22. December, 2014Sermons No comments

Sermon given by Fr. Jim Gordon on Oct. 12, 2014

“The wedding is ready, but those invited were not worthy. Go therefore into the main streets, and invite everyone you find to the wedding banquet.”

In the name of God — Father, Son and Holy Spirit. Amen.

My wife and I were watching a movie trailer the other night — it was for yet another apocalyptic themed action flick — when we saw a famous line from Yeats: “Things fall apart; the centre cannot hold.”

Yeats wrote those lines in the aftermath of World War I, which killed an estimated 37 million people, military and civilian.

It is believed by most scholars that the Gospel of Matthew was written in the last quarter of the first century, which means it was written after the destruction of the temple in Jerusalem and the destruction of Jerusalem itself. More than a million people were killed when the Romans turned that beautiful city into flame and rubble.

For the Jews of the world, including Jewish Christians, in the year 70, things fell apart, indeed, which might explain the differences between Luke’s version of the Parable of the Great Banquet and the version we heard today from the Gospel of Matthew. The parable found in Matthew is more violent, contains the destruction of a city by a king representing God, as well as the famous binding of the man not wearing a wedding robe and his being thrown into utter darkness.

So which is the correct version? Luke’s or Matthew’s? Both could be correct. Jesus could well have told different versions of many parables, and the one we read today from Matthew, with its reference to a destroyed city, could record a prophetic utterance by Jesus. Or, the author of Matthew, inspired by the Holy Spirit, could have recast the parable in a way to help his community make sense of the center of their world failing to hold.

For us today, I want to begin with what’s common to both versions of the parable. And what’s common is that a great feast is given and generous invitations sent. But the invitations are ignored, and excuses are made. People are too wrapped up in their day-to-day affairs to come. And in response, others are brought into the banquet, including those who would not ordinarily expect to be invited.
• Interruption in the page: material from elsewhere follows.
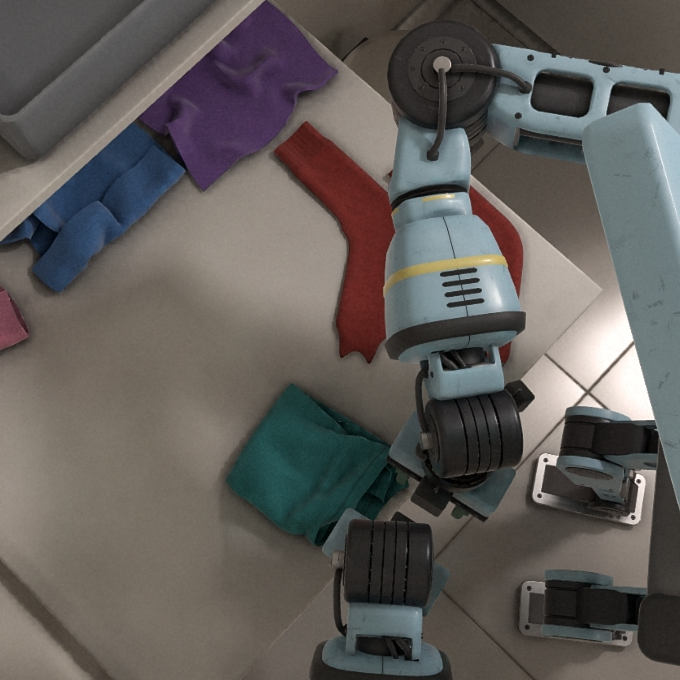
The message behind all this is familiar. It reminds one of Jesus telling the chief priests and the elders that tax collectors and prostitutes would come into the Kingdom of God before they would because the tax collectors and prostitutes believed the message of repentance preached by John the Baptist while they, the religious leaders, did not.

And the message might also strike a chord within us, too, who can become too preoccupied with the common, everyday things on our plate, the busyness of life, to take time for God. You and me: We ARE invited to the banquet — of that there is no doubt. But do we accept that invitation?
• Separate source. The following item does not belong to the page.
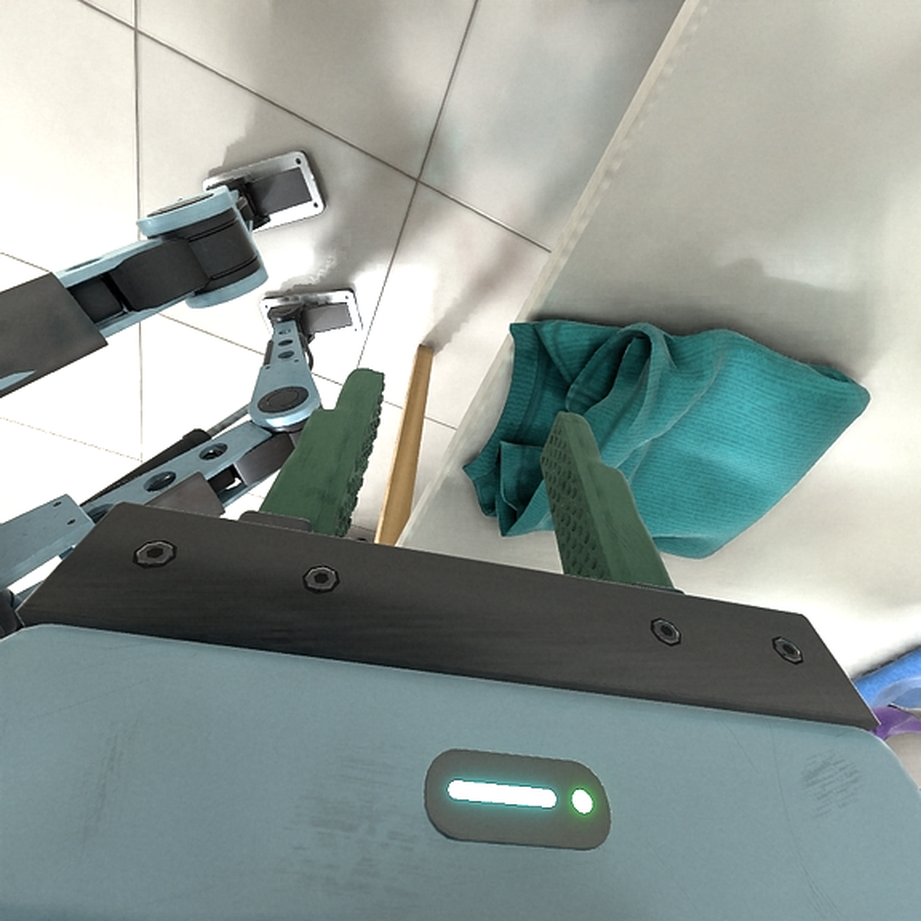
We say we do — that’s why we’re here — but accepting in name only isn’t really accepting. Which brings me back to Matthew’s version of the parable and the famous binding of the man without a wedding garment and his being thrown into outer darkness where there will be wailing and gnashing of teeth.

Without some knowledge of first century Palestine, the parable seems incredibly unfair. Here there’s this poor unfortunate who shows up and for whatever reason doesn’t have a wedding garment — maybe he can’t afford one, maybe he didn’t know he was supposed to wear one — and bammo — off into outer darkness he goes.

But, in fact, in Jesus’ day a wealthy man, certainly a king, would provide wedding garments for his guests. And so the man’s not wearing one becomes something else. An intentional affront, an I’m coming as I am to your great feast any darn way I please.

But what is the wedding garment of Matthew’s parable represent? There are different opinions on this, but the one that makes the most sense to me is that of Martin Luther, who said that the wedding garment is Christ himself. And so what do we take away from the parable? That, as Paul tells us in Romans, we are to clothe ourselves with the Lord Jesus Christ.

Prayer is a part of that clothing, and again, I invite you to stay after coffee time for the DVD presentation of Fr. Albert Haase’s Catching Fire, Becoming Flame. I invite you especially today because the half-hour program is on seven different aspects of prayer.

The man without the wedding garment wanted to show up exactly as he wanted to, without consideration of the great gift that was the king’s — or God’s — invitation. Many of us here today are of the “I gotta be me generation” and may wonder what’s wrong with that? Doesn’t God love me the way I am?

Yes, He does love you, exactly as you are. One of the great truths of our faith is that you and I can’t do anything to get God to love us any more than He already does, and we can’t do anything to get God to love us any less than he already does.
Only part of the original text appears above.